いたましい事故ですが、この事件だけを見れば(大変申し訳ない言い方ですが)、どこにでもある事件だと思います。「あぁ、またか」という類の事件です。しかし、この事件の問題点は、この逮捕された男が7年前にも同様の事故を起こして服役し、今月出所したばかりだったという点です。ネット上のニュースには前回の事件までしか取り上げていませんが、テレビではその前にも同様の事件があったと報道されていました。
一回目で更生できず、二回目に有罪となり服役し、出所したら同じ事件を繰り返したと言う事ですよね。この事件で改めて理解したのですけれど、「出所する」というのは「更生した」と同義語ではないんですね。犯した罪によって刑期が決まり、その刑期さえ勤めてしまえば、全く反省をしていなくても外に出てきてしまうんですね。そして同じ事を繰り返せば罪は重くなるからいつかは出て来られなくなる。そういうシステムということなんですね。と言う事は、その「いつか出てこられなくなる」までには、何人かの犠牲が払われることを黙認しているという事なんですね。

「人権」....とても格好良い言葉です。「差別のない社会」....良いですねぇ。「どんな人にも権利はある」....素晴らしい。えぇ、確かにそれは理想です。殺人犯にも人権はあるから人間らしくする権利はある。ええ、その通りでしょう。しかし、犯した罪で決められた刑期を刑務所で過ごすだけではなく、きちんと犯罪の目がなくなるまで社会と隔絶する事も必要なのではないでしょうか。犯した罪を刑期で償うのではなく、その人が本当に反省をして二度と事件を起こさないような確証が得られるまで社会から隔絶する事は人権を無視したことでしょうか。犯罪を犯す危険のある人を「一般の人」と一緒にしないでくれと思うことは「差別」になるのでしょうか。

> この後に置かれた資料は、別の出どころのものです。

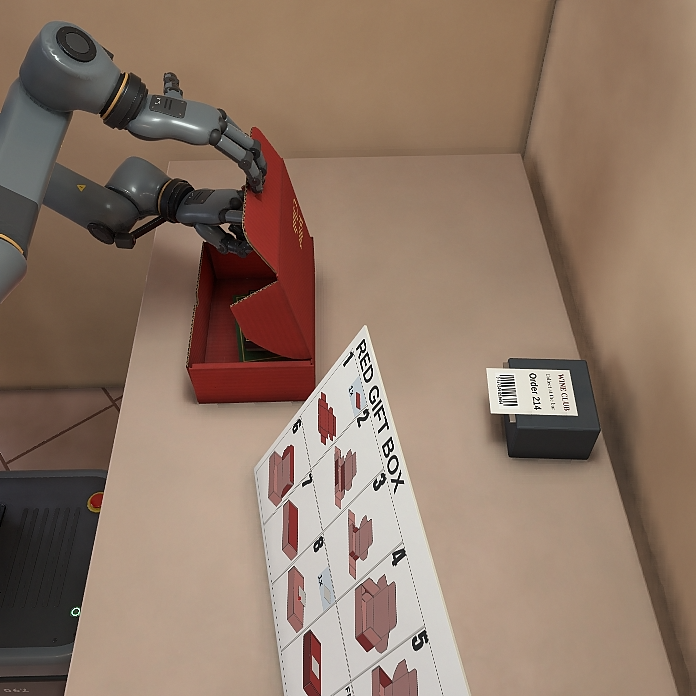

私には縁のない地域の全く面識のない人が被害にあった事件ですから「あーあ、まだこんな事件だよ」なんて野次馬的に言っている私ですが、当然ながら当事者は怒りに震えていると思います。テレビでは、犯人の家の近所の人が「出てきちゃったから、また同じ事件がおきるかな。今度は人を殺しちゃうんじゃない?」と話し合っていたそうです。そしてこの事件。一生懸命生きようと努力しているけどうまく行かない人もいます。そういう人の権利は尊重されるべきだと思いますが、このような犯人に対してまで人権や権利を本当に尊重しなければならないのでしょうか。人間としての権利を剥奪して、服も着せず、残飯を与え、殴る蹴るの暴行を加えても文句を言うなという話をしているんじゃないです。単に更生するまで外に出すな。そして更生できるプログラムを与えろと言う事を言っているのです。

犯罪を犯して刑務所に収監したのに、本当に更生したかどうかも確認せず、刑期が終わったからと世の中に放り出すのは、それを受け入れる側も、放り出される側もかわいそうですね。